Yargıtay"ın bozma kararına gerek iradi, gerekse kanuni şekilde uymuş olan yerel mahkeme, bozma kararı doğrultusunda inceleme yapmak ve hüküm kurmak zorundadır. Mahkeme, uyma kararını kaldırarak, direnme kararı veremeyeceği gibi; hükmün bozma kararı kapsamı dışında kalarak kesinleşmiş olan bölümleri hakkında da yeni bir hüküm kuramaz. Bozmaya uyulmakla, bozma lehine olan taraf yararına usulü kazanılmış hak doğar.
Hukuk Usulü Muhakemeleri Kanununda ve Hukuk Muhakemeleri Kanununda “usuli kazanılmış hak” kavramına ilişkin açık bir hüküm bulunmamaktadır.
Bu kurum, davaların uzamasını önlemek, hukuki alanda istikrar sağlamak ve kararlara karşı genel güvenin sarsılmasını önlemek amacıyla Yargıtay uygulamaları ile geliştirilmiş, öğretide kabul görmüş ve usul hukukunun vazgeçilmez, ana ilkelerinden biri haline gelmiştir.
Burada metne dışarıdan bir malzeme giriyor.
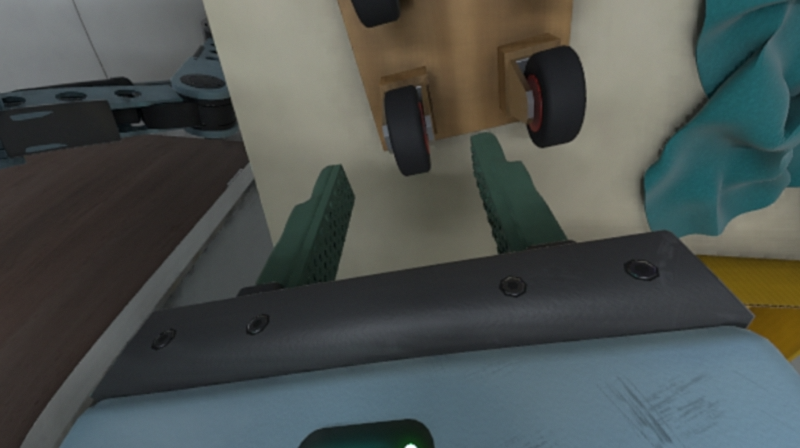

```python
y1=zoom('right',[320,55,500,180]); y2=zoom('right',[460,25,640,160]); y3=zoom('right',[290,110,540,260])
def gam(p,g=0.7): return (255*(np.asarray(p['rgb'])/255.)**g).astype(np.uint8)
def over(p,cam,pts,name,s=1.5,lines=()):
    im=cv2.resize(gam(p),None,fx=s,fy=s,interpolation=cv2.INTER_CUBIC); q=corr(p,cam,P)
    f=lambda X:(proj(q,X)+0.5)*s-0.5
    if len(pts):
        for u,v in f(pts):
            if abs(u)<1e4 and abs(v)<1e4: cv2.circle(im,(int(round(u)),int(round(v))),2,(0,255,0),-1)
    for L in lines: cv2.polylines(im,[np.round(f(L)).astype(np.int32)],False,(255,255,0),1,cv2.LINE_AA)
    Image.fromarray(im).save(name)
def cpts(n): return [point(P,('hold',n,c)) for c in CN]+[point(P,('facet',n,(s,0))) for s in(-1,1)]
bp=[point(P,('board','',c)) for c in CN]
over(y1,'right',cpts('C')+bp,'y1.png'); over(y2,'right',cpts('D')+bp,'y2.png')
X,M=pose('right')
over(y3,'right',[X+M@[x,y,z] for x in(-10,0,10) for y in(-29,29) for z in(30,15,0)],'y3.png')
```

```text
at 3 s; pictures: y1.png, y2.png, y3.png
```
Anlam itibariyle, bir davada, mahkemenin ya da tarafların yapmış olduğu bir usul işlemi ile taraflardan biri lehine doğmuş ve kendisine uyulması zorunlu olan hakkı ifade etmektedir.
Bir mahkemenin Yargıtay Dairesince verilen bozma kararına uyması sonunda, kendisi için o kararda gösterilen şekilde inceleme ve araştırma yaparak, yine o kararda belirtilen hukuki esaslar gereğince hüküm verme yükümlülüğü doğar. “Usuli kazanılmış hak” olarak tanımlanan bu olgu mahkemeye, hükmüne uyduğu Yargıtay bozma kararında belirtilen çerçevede işlem yapma ve hüküm kurma zorunluluğu getirmektedir (09.05.1960 gün ve 21/9 sayılı Y.İ.B.K.).
Bu ilke, kamu düzeni ile ilgili olup; Yargıtay"ca kendiliğinden dikkate alınması gerekir. Hakimin değişmesi dahi açıklanan bu hukuki ilkeye etki yapamaz.(Aynı yönde ...nun 26.2.1986 gün ve 1986/1-50 E.-174 K.; 11.5.1994 gün ve 1994/8-252 E.-314 K.; 1.12.1999 gün ve 1999/18-1041 E.-1006 K.; 11.5.2005 gün ve 2005/2-315 E.-333 K.; 27.09.2006 gün ve 2006/19-635 E.-573 K. sayılı ilamları).
../...
Bu ilkeler ışığında somut olaya bakacak olursak, yerel mahkeme bozma kararına uymakla birlikte bozma gereğini yerine getirmemiştir. Zira; bozma ilamında davacının ödemekle yükümlü olduğu asıl borç, ödeme tarihine kadar bu miktar üzerinden işleyecek faiz ve bu tarih itibariyle davalı yanca yapılan icra takip giderleri de hesaplanarak davacının yapmış olduğu toplam ödeme miktarından mahsup edilerek bakiye miktar üzerinden istirdat davasının kabulüne karar verilmesi gerektiği belirtildiği halde, mahkemece davacı tarafından yapılan ödemelerle birlikte icra takip giderlerinin mahsup edilmesi gerekirken, hükme esas alınan bilirkişi raporu doğrultusunda sadece takip giderleri mahsup edilerek karar verilmiştir.
Yukarıda izah olunan nedenler ile, mahkemece işlem yapılıp, sonucuna göre bir karar verilmesi gerekirken, eksik inceleme ve yanılgılı değerlendirme sonucu yazılı şekilde hüküm tesisi doğru görülmemiş ve bozmayı gerektirmiştir.
SONUÇ: Yukarıda açıklanan nedenlerle hükmün HUMK.nun 428. maddesi gereğince BOZULMASINA, peşin alınan temyiz harcının istek halinde temyiz edene iadesine, 6100 sayılı HMK"nun geçici madde 3 atfıyla 1086 sayılı HUMK.nun 440.maddesi gereğince kararın tebliğinden itibaren 15 günlük süre içerisinde karar düzeltme yolu açık olmak üzere, 25.05.2017 tarihinde oybirliğiyle karar verildi.